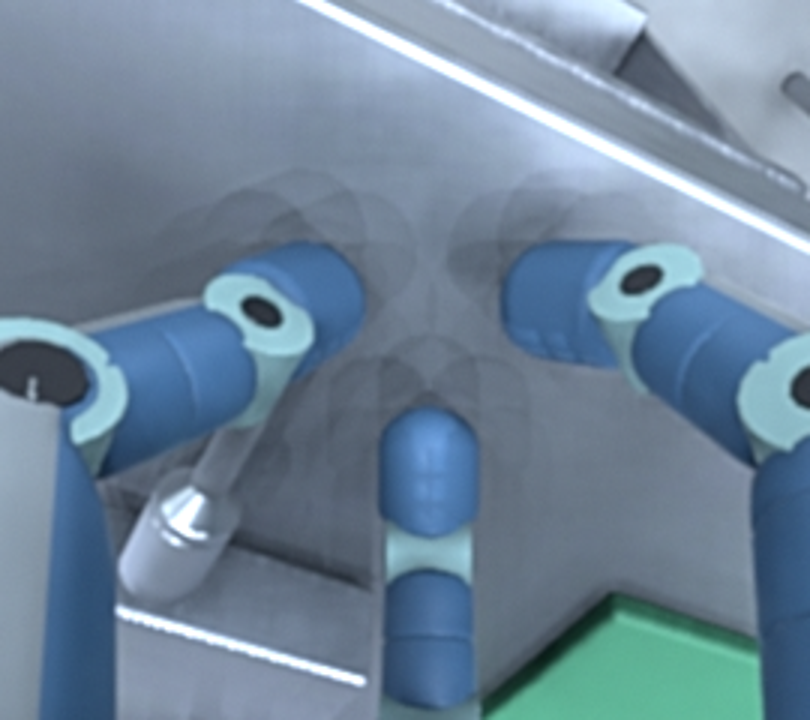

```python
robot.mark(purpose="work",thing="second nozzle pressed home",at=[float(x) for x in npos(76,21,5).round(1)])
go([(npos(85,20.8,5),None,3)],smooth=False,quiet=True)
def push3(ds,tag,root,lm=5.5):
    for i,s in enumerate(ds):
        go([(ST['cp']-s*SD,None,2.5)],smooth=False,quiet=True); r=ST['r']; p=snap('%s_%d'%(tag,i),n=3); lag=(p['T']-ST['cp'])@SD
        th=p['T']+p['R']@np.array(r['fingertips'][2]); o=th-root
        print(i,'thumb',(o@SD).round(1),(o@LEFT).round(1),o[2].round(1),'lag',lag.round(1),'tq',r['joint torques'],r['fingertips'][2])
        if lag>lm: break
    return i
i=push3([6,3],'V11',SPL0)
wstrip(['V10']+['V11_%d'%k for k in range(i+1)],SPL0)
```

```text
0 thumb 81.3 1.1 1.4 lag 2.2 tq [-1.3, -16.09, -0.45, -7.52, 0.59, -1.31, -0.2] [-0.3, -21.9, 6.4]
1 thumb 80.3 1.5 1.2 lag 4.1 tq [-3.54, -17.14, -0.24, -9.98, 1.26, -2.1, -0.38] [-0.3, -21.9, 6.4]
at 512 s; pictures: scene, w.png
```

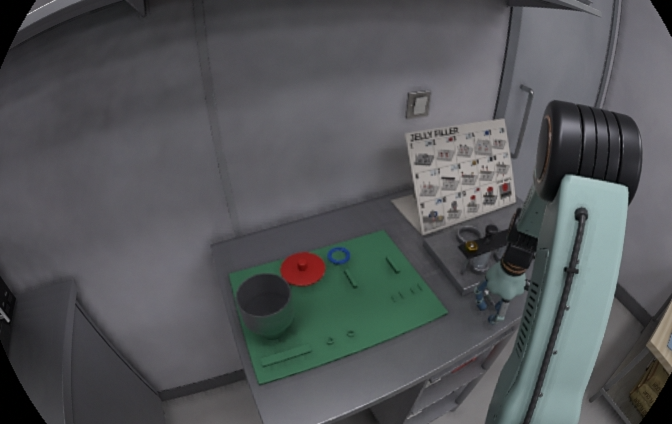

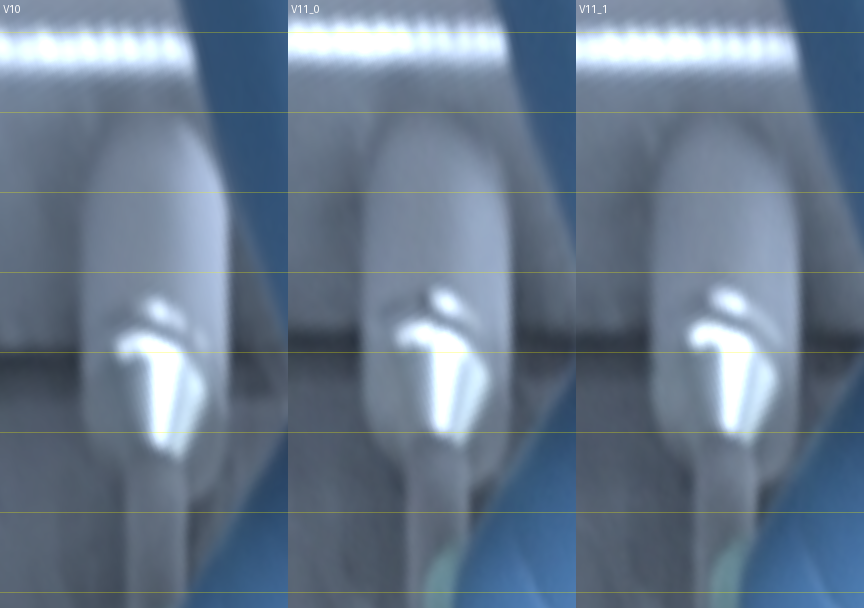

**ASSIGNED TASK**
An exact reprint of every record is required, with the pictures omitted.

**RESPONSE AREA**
```python
robot.mark(purpose="work",thing="second nozzle pressed home",at=[float(x) for x in npos(76,21,5).round(1)])
go([(npos(85,20.8,5),None,3)],smooth=False,quiet=True)
def push3(ds,tag,root,lm=5.5):
    for i,s in enumerate(ds):
        go([(ST['cp']-s*SD,None,2.5)],smooth=False,quiet=True); r=ST['r']; p=snap('%s_%d'%(tag,i),n=3); lag=(p['T']-ST['cp'])@SD
        th=p['T']+p['R']@np.array(r['fingertips'][2]); o=th-root
        print(i,'thumb',(o@SD).round(1),(o@LEFT).round(1),o[2].round(1),'lag',lag.round(1),'tq',r['joint torques'],r['fingertips'][2])
        if lag>lm: break
    return i
i=push3([6,3],'V11',SPL0)
wstrip(['V10']+['V11_%d'%k for k in range(i+1)],SPL0)
```

```text
0 thumb 81.3 1.1 1.4 lag 2.2 tq [-1.3, -16.09, -0.45, -7.52, 0.59, -1.31, -0.2] [-0.3, -21.9, 6.4]
1 thumb 80.3 1.5 1.2 lag 4.1 tq [-3.54, -17.14, -0.24, -9.98, 1.26, -2.1, -0.38] [-0.3, -21.9, 6.4]
at 512 s; pictures: scene, w.png
```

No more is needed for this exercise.